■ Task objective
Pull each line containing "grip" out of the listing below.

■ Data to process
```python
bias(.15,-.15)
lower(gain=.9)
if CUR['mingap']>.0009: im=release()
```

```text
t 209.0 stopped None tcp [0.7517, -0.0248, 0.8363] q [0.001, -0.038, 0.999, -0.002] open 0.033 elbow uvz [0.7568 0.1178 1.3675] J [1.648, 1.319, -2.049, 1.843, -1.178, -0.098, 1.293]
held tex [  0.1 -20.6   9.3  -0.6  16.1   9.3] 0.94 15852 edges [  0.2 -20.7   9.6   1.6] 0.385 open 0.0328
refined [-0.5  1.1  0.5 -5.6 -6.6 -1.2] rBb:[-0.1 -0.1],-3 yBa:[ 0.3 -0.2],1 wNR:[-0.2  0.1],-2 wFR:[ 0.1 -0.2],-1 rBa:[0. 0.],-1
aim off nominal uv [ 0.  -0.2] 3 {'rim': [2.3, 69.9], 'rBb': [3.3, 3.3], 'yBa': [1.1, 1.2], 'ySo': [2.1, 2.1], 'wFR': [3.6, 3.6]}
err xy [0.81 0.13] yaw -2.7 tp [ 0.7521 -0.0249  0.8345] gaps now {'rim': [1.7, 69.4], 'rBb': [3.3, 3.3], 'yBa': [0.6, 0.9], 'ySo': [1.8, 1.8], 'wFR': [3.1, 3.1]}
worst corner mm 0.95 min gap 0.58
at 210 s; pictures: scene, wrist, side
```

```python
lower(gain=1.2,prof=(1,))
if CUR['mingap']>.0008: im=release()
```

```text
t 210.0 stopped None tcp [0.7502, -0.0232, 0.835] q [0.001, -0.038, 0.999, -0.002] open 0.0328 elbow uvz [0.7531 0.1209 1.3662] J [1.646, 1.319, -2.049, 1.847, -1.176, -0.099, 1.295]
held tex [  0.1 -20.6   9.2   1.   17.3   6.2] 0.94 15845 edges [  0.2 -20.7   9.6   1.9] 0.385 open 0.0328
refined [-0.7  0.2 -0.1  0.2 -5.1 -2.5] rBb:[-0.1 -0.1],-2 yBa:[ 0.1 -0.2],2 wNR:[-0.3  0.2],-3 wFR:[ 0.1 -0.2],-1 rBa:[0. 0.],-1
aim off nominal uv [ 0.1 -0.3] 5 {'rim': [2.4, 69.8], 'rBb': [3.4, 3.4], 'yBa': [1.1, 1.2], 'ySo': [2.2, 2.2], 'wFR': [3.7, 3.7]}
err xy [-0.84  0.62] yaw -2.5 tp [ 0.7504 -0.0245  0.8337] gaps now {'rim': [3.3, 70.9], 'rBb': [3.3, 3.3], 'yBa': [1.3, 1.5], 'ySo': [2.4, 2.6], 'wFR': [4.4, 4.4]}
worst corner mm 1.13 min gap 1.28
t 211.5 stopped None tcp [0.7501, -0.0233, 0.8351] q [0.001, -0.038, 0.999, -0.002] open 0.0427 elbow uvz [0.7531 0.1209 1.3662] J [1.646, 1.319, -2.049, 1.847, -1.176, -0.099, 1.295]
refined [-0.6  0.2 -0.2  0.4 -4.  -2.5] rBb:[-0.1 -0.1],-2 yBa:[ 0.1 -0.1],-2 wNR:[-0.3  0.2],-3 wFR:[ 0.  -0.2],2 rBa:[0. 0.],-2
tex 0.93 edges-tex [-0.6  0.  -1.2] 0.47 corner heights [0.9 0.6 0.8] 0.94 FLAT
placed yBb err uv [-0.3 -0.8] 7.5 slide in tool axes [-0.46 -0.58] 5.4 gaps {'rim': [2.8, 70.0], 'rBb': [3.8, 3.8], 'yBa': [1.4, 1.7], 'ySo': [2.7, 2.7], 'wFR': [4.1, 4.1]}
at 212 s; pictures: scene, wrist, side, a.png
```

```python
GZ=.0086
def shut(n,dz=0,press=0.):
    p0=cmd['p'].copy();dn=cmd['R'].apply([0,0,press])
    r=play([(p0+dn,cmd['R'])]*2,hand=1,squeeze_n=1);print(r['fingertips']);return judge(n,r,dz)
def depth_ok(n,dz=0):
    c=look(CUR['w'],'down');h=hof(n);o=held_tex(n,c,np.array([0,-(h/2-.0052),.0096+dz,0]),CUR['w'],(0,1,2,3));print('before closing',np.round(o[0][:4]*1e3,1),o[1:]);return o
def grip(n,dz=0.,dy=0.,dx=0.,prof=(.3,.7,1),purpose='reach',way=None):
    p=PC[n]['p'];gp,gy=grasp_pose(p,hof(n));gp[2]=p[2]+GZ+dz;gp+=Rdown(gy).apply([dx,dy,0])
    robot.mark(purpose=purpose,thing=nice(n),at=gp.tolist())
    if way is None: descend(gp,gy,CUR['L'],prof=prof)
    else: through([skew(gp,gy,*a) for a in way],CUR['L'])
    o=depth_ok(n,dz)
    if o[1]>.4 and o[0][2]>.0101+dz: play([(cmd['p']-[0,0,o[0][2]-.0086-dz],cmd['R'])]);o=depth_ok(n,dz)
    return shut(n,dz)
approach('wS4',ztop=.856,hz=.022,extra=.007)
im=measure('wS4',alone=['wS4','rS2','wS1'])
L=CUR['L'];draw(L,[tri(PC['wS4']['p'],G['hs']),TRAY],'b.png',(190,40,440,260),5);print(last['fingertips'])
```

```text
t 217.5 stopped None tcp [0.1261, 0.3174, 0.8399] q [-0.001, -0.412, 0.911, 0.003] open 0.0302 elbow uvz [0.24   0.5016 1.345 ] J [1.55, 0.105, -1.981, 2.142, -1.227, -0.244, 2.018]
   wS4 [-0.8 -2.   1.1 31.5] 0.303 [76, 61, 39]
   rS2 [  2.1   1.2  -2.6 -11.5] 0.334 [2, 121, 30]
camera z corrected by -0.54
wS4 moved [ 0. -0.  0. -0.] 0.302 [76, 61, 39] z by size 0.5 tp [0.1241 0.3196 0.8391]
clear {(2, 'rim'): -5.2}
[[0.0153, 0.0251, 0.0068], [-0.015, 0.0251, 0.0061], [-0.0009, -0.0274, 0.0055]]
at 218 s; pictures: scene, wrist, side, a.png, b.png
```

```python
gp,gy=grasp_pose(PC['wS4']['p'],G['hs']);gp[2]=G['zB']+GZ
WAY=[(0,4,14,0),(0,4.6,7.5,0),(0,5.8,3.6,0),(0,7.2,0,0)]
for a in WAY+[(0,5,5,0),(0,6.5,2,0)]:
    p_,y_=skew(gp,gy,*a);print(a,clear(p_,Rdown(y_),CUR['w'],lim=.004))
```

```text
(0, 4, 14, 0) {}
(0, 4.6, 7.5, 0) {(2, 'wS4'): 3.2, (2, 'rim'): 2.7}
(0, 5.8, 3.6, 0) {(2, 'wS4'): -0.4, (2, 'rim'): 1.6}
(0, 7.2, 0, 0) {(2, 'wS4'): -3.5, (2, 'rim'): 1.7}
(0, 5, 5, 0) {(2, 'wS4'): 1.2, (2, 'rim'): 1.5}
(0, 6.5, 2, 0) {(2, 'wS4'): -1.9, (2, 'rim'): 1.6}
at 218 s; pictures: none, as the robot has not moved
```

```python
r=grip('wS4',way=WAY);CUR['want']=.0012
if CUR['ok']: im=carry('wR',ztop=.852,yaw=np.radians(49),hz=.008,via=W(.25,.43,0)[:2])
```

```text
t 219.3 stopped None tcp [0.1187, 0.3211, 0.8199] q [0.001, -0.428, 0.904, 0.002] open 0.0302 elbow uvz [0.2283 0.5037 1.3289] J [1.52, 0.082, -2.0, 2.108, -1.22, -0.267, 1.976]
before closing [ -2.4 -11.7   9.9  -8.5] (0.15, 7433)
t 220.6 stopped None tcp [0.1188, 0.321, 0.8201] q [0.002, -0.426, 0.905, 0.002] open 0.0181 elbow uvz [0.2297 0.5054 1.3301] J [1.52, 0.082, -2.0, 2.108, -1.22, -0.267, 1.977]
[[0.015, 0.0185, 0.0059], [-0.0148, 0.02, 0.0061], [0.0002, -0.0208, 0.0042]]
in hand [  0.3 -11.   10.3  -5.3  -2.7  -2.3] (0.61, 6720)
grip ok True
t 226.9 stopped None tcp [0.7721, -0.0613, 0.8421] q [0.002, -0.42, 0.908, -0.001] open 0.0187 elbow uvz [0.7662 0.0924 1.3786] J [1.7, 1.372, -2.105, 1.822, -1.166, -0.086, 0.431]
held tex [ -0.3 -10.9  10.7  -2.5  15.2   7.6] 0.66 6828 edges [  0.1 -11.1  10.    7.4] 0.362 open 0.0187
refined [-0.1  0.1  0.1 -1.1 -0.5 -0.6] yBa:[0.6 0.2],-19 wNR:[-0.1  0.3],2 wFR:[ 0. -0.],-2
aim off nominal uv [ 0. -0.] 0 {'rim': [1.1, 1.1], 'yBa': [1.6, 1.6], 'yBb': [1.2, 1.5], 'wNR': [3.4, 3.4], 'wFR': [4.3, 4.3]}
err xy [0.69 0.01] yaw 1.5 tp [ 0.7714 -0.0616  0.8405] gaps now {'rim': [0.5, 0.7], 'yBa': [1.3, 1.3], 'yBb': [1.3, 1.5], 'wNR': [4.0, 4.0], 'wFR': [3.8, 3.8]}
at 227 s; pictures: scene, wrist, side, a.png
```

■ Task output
def grip(n,dz=0.,dy=0.,dx=0.,prof=(.3,.7,1),purpose='reach',way=None):
r=grip('wS4',way=WAY);CUR['want']=.0012
grip ok True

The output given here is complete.